This is a series of lores found in the game

Azilmote, Rogue Scholar, by Jons Jhonass

Part I

"He may have grew up in parts unknown, yet he lived his life in fame abound. Azilmote, the Rogue Scholar, was not a scholar at all. He lived with the notion that adults were too serious. And so he lived as a children, even when old. Pranks were pranked and jokes were joked, but Azilmote was often the most elderly of all."

Part II

"When he aged all took it that the man was serious. Azilmote played his pranks and often nobody would suspect him. Azilmote's antics were open for all to see and yet no one would see him. He would allow the pranks but none but him would take the blame. Though blame diverted, no one would take it."

Part III

"The lyrical prose of Azilmote is often misleading. He was in fact a very serious scholar who took his work seriously. He became this 'rogue scholar' when he became delighted in showing off his own profound sense of humor.

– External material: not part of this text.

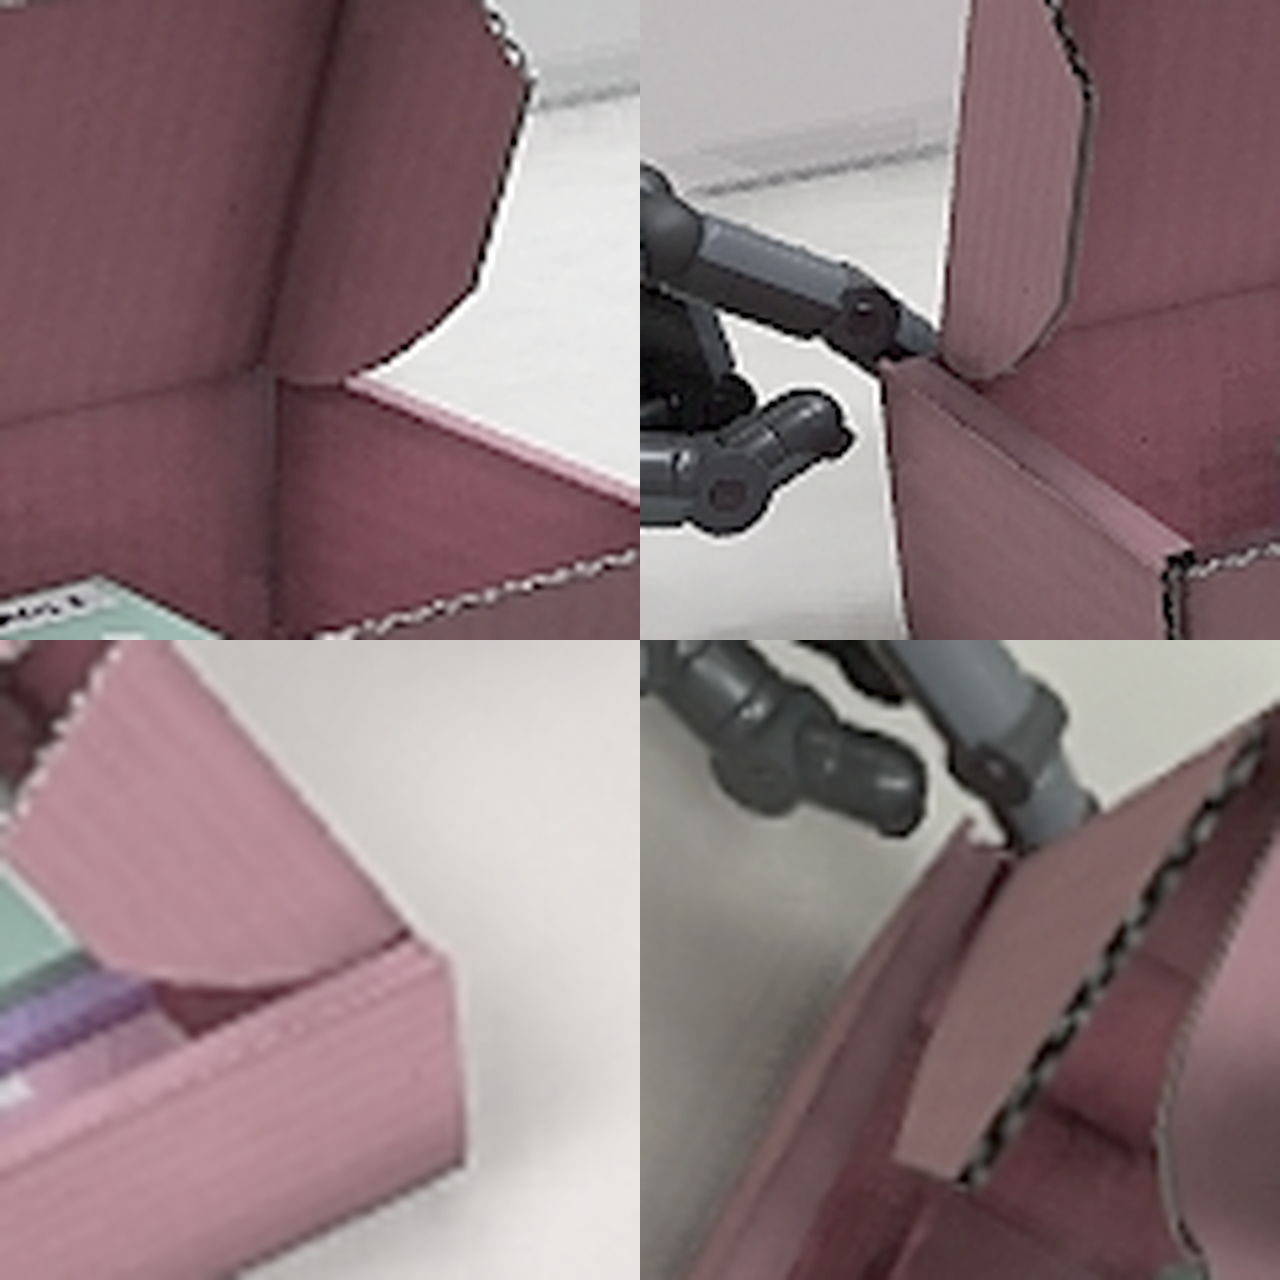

He was quoted as the people of the Empire would take themselves far more serious than is required. The children of the Empire were often amused when this old man would pull the same tricks they themselves would pull. The parents themselves, however, were not amused."

Part IV

"Azilmote's antics would eventually cause great problems for him. When it came known that he was the perpetrator for many pranks, his position as an Imperial Scholar would be in danger. The seriousness he disliked would come as an opponent. The unamused parents and workers would soon see this man not as an authority figure but a child in an old body. When told this, Azilmote thanked them for the compliment and declined to continue his career himself."

Part V

"It was after the old man was gone that his presence was missed. Even a few of the academics that were sour with him eventually agreed that the work was more enjoyable in his tenure. Azilmote died of old age a year or two after he left. His wife thanked the academics for their kind words. He was buried on a beautiful day in his hometown of Far West. It is said that dreams of mischief comes to those in Far West now and then."